Updated at 4:06 p.m. ET

Sixth-grader Charlie Pierce says the hardest part of going back to school wasn't the masks or the temperature checks. It was not being able to hug the friends she hadn't seen in months.

"My friends kind of really wanted to hug me," Charlie says.

"We had talked about keeping our distance," her mom, Ami Pierce, adds, "because we are huggers by nature."

Charlie and her mom live in Aroostook County, Maine, near the Canadian border. Even after reports of an outbreak at a wedding reception, Maine has one of the country's lowest daily case rates of COVID-19, and Aroostook County has reported fewer than 40 cases since March.

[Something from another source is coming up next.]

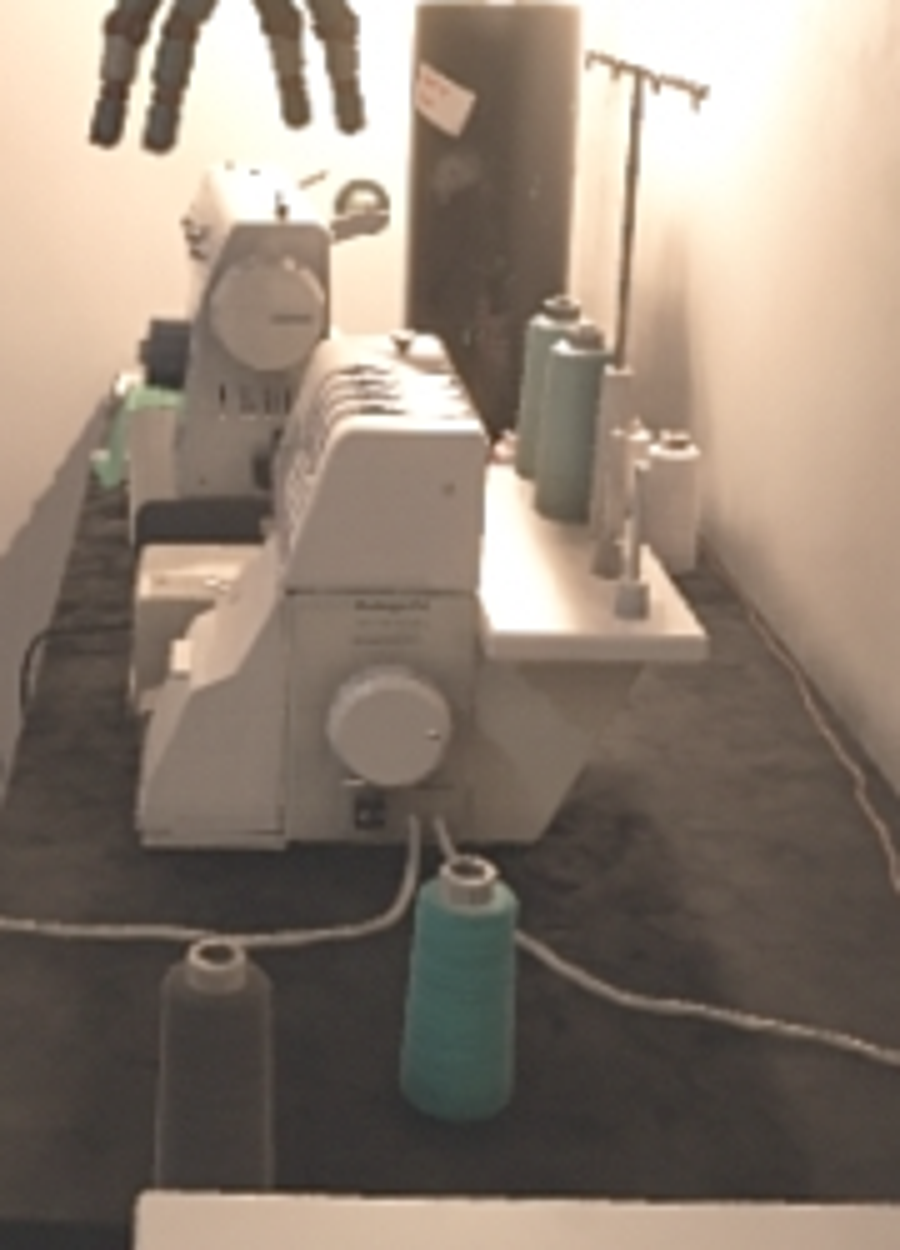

In mid-August, Charlie's school district, MSAD 42, opened its doors for in-person learning.

"The parents and the community have been waiting for us to go back to school for a long time," says MSAD 42 Superintendent Elaine Boulier.

But even in an area with low infection rates, back to school looks a little different, beginning before students even arrive in the classroom.

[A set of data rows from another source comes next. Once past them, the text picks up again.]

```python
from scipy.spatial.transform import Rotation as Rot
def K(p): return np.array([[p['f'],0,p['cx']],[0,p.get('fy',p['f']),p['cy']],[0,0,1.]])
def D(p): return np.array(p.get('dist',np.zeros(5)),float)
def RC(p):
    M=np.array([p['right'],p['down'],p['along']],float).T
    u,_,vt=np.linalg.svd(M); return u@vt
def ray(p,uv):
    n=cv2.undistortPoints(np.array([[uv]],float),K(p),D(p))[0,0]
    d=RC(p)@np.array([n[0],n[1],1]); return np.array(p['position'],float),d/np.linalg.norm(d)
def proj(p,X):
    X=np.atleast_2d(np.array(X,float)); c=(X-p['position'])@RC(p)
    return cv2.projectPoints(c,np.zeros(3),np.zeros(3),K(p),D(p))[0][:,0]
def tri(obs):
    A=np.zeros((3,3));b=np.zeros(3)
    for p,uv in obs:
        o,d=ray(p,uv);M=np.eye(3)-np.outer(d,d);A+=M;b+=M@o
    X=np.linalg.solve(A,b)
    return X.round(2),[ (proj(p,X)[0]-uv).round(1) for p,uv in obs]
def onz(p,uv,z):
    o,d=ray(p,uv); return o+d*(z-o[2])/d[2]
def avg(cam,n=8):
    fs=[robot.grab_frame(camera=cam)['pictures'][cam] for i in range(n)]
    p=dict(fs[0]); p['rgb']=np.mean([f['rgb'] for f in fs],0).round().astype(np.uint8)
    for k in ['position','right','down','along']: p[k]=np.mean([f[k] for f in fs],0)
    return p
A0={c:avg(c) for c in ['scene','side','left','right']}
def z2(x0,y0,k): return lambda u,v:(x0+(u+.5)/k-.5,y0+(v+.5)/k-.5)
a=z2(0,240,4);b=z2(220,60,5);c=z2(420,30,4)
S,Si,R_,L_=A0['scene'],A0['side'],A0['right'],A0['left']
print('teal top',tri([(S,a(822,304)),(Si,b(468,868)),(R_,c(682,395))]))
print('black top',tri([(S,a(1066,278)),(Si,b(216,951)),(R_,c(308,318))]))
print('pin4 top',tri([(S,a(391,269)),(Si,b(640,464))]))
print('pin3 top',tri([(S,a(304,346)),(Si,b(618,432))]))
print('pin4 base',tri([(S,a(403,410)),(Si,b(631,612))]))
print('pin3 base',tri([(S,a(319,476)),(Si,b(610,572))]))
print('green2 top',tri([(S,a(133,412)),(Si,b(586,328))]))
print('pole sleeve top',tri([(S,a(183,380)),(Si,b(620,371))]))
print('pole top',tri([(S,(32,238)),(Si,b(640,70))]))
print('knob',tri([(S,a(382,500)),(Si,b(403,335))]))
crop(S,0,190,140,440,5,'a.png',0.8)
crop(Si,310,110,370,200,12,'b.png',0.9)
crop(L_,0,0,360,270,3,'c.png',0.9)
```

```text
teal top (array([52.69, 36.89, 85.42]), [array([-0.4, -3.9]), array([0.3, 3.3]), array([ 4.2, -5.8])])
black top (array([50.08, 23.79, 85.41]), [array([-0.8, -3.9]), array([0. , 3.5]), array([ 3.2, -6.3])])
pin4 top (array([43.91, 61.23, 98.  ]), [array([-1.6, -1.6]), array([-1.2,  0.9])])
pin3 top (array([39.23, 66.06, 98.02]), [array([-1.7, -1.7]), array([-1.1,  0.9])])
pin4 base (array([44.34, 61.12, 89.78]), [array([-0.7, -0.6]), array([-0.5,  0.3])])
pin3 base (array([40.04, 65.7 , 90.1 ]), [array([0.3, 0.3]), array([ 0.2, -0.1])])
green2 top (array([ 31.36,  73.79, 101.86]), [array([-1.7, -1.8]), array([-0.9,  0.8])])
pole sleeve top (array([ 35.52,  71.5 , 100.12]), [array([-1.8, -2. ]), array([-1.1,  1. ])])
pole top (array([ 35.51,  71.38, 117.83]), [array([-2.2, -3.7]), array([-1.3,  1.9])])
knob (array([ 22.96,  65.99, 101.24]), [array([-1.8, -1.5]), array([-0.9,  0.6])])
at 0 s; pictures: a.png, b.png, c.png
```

As Charlie and her three sisters get ready to head to school in the morning, their mom checks to make sure everyone has their masks, then asks a few required questions: "Is everybody feeling OK? Nobody has scratchy throats or coughs? You tasted your breakfast, right?"

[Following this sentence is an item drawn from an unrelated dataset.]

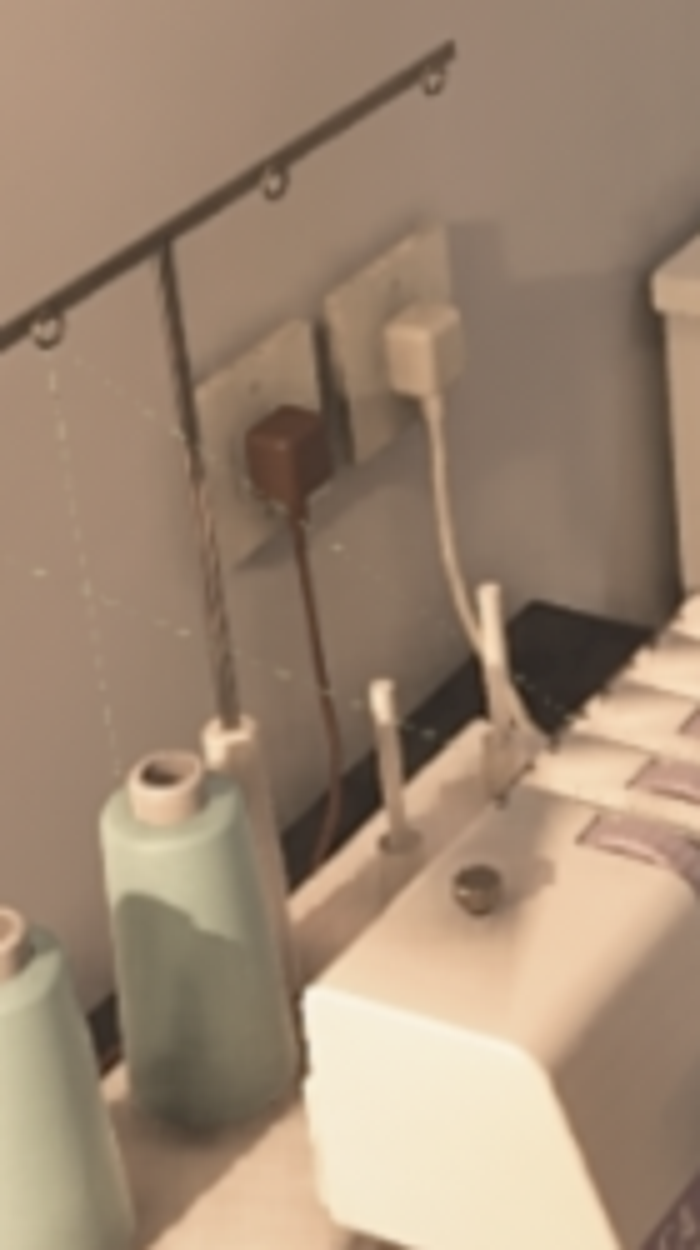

At the entrance of Fort Street Elementary School, Charlie and other students put on masks or face shields, as mandated by the state. Then they stand in a line, 6 feet apart, and walk toward a teacher for a temperature check before going to class.

MSAD 42 is a relatively isolated district and serves only about 400 students. To allow for social distancing, half the students go to school in the morning, with the other half attending in the afternoon. Boulier says that means class sizes can be kept small, often just five to 10 kids. (A few families have opted to continue with remote learning.)

The small class sizes have helped relieve the concerns of some staff, like high school social studies teacher Samantha Drost. She has asthma, which puts her in a higher-risk category for the virus.

"If I was at a bigger school, like Georgia, I probably wouldn't have come back," Drost says.

Georgia has one of the highest daily case rates in the country and has already seen outbreaks in schools.

Drost initially planned to broadcast her lessons from one room, while her students watched her on a screen in another. But on her first day back, she realized it would be hard to connect with her kids that way. She decided to abandon the setup and teach them face to face, with social distancing.

"I told them right up, I'm like, 'I am high-risk,' " Drost says. "'So you just need to follow what I put out. You need to wear your mask. And we're going to make sure that we clean lots. And if we can do that, then we're going to stay in here.' "

So far, Drost says students are keeping their masks on. The district has also added mask breaks — five minutes in the middle of class for kids to go outside and remove their face coverings.

But a lot of uncertainty lingers, such as what to do when flu season hits and what to do in the winter, when temperatures go down to the single digits, making it more difficult to keep windows open to circulate air.

In southern Maine, which has larger schools and more cases, those kinds of questions have prompted many parents and teachers to call on districts to slow their reopening plans. But in Aroostook County, Boulier says the scariest parts of the pandemic still feel far away, making reopening a bit easier.

"This is one time where it's great to live in rural Maine."